Finding a Motivational Match

When you’ve done the work to accurately assess candidates, you can honestly say to those who aren’t a match, “You’re probably not going to like this job.”

How come?

You can answer, “Well, you’ve got the work ethic and the skills to do the job, but after a year, you’ll be exhausted because this job is all about engaging with clients daily in a strictly established corporate structure and you’re more motivated by thinking outside the box and coming up with new ways to accomplish tasks.”

On the other hand, for the candidate who assesses as a good fit, you can offer the job with assurance and negotiate as necessary to get them on board: “I really think you would love working here.”

Nolan has seen how this can be a positive experience for people who are not hired as well as the company.

“They get to hear why they didn’t get selected and they get that review,” said Nolan. “They have something tangible to walk away with. And sometimes, we say, ‘Hey we have this other position where you’d be a great fit.’ ”

You’ll know this because you’ve used a scientifically valid instrument that goes deeper than simple behavioral traits to find out things like:

  • Do they like to develop their own way of working or do they prefer to have it laid out for them in a prescribed manner?
  • Would they rather help others succeed or do they prefer monetary incentives?
  • Can they focus on their job with no environmental distractions or do workspace aesthetics energize them?

There are no right or wrong motivations. It’s all about congruency between what your organization needs and what it can offer the candidate.

When you assess a person’s motivation, you gain a deeper understanding of them so you can either lead them into a fulfilling and satisfying position or honestly wave them off, so they don’t take a job that will ultimately frustrate them and send them looking elsewhere.

“This is where that motivational piece comes in,” said Wells. “We often see potential wasted because they’re in roles spending time just doing things that they’re excellent at, but they don’t necessarily enjoy it.”

For Wells, it’s about talents versus strengths.

“A strength is something I’m good at, but I might not enjoy doing it, e.g., balancing a checkbook,” said Wells. “A talent is something I have the potential to do with excellence and is something I’m going to enjoy doing.”

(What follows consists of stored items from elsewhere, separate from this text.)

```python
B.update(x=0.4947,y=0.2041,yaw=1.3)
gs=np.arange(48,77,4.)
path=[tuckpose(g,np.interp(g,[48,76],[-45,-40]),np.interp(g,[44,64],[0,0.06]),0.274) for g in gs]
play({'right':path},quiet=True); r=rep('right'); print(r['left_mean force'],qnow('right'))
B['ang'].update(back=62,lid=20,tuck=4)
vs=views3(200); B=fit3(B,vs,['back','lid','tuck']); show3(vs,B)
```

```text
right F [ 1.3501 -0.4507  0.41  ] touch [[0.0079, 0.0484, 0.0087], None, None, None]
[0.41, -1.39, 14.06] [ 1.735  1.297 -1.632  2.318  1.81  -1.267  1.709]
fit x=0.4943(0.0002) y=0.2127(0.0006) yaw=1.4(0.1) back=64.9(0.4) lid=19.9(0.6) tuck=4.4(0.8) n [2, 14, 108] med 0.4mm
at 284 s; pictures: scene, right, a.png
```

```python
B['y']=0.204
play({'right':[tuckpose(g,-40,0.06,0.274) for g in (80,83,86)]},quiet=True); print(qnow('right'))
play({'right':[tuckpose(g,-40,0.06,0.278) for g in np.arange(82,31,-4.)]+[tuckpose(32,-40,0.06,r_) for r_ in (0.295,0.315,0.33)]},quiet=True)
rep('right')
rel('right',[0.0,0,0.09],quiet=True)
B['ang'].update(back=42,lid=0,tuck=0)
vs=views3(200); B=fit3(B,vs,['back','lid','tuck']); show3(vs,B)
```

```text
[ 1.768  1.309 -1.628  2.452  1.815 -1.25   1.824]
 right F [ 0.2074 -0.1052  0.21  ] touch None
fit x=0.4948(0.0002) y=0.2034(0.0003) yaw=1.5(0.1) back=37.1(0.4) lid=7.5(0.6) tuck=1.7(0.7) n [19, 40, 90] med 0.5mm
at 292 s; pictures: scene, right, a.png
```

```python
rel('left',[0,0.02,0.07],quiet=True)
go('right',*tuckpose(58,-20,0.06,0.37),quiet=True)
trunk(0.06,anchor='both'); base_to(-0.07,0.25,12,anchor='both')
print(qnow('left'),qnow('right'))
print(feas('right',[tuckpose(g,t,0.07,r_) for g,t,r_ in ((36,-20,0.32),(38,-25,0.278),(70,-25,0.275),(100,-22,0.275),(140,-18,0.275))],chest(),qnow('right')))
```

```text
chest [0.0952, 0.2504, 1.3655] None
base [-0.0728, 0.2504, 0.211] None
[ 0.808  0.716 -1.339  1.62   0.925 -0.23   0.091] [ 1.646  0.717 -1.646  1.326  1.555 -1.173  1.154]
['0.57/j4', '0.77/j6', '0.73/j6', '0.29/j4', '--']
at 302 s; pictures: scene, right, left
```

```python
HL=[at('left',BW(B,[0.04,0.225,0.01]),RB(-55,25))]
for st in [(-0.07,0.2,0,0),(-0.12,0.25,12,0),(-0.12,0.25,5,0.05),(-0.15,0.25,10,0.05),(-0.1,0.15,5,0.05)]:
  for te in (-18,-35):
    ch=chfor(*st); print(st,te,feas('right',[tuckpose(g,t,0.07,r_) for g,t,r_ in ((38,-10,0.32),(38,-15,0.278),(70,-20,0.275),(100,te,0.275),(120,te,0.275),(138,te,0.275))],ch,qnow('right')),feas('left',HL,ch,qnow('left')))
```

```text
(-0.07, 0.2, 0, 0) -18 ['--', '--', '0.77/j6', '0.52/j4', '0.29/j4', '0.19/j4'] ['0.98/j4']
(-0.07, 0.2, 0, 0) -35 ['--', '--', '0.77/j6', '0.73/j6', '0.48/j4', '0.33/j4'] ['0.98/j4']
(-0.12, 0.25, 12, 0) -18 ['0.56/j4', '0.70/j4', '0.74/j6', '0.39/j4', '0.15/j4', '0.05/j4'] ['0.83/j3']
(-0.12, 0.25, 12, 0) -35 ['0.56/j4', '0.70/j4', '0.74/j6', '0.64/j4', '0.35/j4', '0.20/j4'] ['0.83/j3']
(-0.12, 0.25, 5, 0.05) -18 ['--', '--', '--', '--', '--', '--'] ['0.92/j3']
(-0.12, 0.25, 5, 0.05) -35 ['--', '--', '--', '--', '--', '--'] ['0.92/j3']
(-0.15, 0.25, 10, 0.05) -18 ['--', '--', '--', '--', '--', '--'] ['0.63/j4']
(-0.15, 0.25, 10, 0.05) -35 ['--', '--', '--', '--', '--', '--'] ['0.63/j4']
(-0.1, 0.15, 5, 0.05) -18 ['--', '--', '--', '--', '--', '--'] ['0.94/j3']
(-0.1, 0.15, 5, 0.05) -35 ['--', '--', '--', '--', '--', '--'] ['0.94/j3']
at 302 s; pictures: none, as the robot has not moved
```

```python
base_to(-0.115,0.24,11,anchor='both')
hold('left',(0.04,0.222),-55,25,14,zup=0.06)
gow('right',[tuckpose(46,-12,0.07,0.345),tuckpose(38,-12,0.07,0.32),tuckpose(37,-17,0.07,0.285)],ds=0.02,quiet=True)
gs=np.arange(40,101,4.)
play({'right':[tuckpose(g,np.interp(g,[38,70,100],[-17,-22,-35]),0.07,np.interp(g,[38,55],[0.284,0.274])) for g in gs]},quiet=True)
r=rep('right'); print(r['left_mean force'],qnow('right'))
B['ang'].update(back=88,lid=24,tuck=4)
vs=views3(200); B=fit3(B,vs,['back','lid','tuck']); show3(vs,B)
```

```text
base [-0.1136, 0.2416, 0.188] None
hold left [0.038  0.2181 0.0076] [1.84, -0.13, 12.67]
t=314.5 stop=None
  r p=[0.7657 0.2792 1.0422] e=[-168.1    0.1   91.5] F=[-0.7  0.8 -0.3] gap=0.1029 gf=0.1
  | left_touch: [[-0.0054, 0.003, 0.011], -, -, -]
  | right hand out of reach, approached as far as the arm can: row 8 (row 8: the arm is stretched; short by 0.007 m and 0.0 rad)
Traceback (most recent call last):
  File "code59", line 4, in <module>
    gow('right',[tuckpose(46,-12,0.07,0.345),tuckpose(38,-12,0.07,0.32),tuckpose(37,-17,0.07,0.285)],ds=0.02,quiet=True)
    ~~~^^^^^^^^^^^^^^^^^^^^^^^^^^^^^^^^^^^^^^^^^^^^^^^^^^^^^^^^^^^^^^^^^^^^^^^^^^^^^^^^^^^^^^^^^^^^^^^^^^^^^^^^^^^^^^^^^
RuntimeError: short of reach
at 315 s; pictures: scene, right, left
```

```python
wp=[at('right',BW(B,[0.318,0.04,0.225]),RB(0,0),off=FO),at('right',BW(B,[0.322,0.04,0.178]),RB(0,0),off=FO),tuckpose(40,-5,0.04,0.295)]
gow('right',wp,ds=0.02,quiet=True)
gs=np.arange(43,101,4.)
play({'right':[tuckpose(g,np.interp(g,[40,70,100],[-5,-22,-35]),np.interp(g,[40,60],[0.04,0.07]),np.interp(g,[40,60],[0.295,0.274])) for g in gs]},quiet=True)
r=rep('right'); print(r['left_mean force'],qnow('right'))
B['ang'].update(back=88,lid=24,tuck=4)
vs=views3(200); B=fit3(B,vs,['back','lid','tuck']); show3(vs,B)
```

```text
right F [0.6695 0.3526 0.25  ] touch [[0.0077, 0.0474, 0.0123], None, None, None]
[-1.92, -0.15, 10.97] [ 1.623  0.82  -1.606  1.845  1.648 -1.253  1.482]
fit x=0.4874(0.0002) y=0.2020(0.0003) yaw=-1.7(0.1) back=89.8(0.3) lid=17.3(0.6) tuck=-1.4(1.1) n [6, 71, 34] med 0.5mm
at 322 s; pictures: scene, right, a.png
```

The Perils of Using Gut Instinct

Outside of HR, not all managers are believers. Or maybe they’re just not aware.

“With some hiring managers, it can be them saying, ‘Okay, I want this person’ even when it didn’t make sense from the assessment to take that person,” said Nolan. “And nine times out of 10 they would end up on a performance improvement plan since they could not do the job, because they were not motivated by what it took to do the job.”

The best way to bring hip-shooting hiring managers into the fold of scientific talent selection is to give them the assessment that’s being used, including the feedback session. They’ll see how in-depth and revealing it is, firsthand, and they’ll be inspired by what can be achieved with a more careful hiring discipline.

Nolan has worked with managers who have a certain feeling and until they’re proven wrong — and it could be a hiring mistake that ends badly and could be costly — the task becomes how do you convince a hiring manager.

“I gave my hiring mangers the assessment and told them to take it,” said Nolan. “With them taking it, it was an eye-opener. Like someone peeking inside of you. They do it themselves and see how accurate it is.”

 Why Touchy-Feely Matters

Assessments differ, but terms like “harmonious” and “altruistic” are common. This may strike old school hiring managers as a little too soft-skill or “touchy-feely” to be practical.

What does it matter if a worker cares about the number of windows and art installations in the office? Or if they’re indifferent to status and recognition?

Plenty, according to most science on the subject, but it’s also basic psychology. People function at their best when they’re at ease. If an organizational structure or a particular job aligns with motivational preferences, the employee will be more comfortable and more able to do work in a way that gives them fulfillment.

People need to be able to be themselves at work. You can fake it for a few months in a mismatched position, but not for long.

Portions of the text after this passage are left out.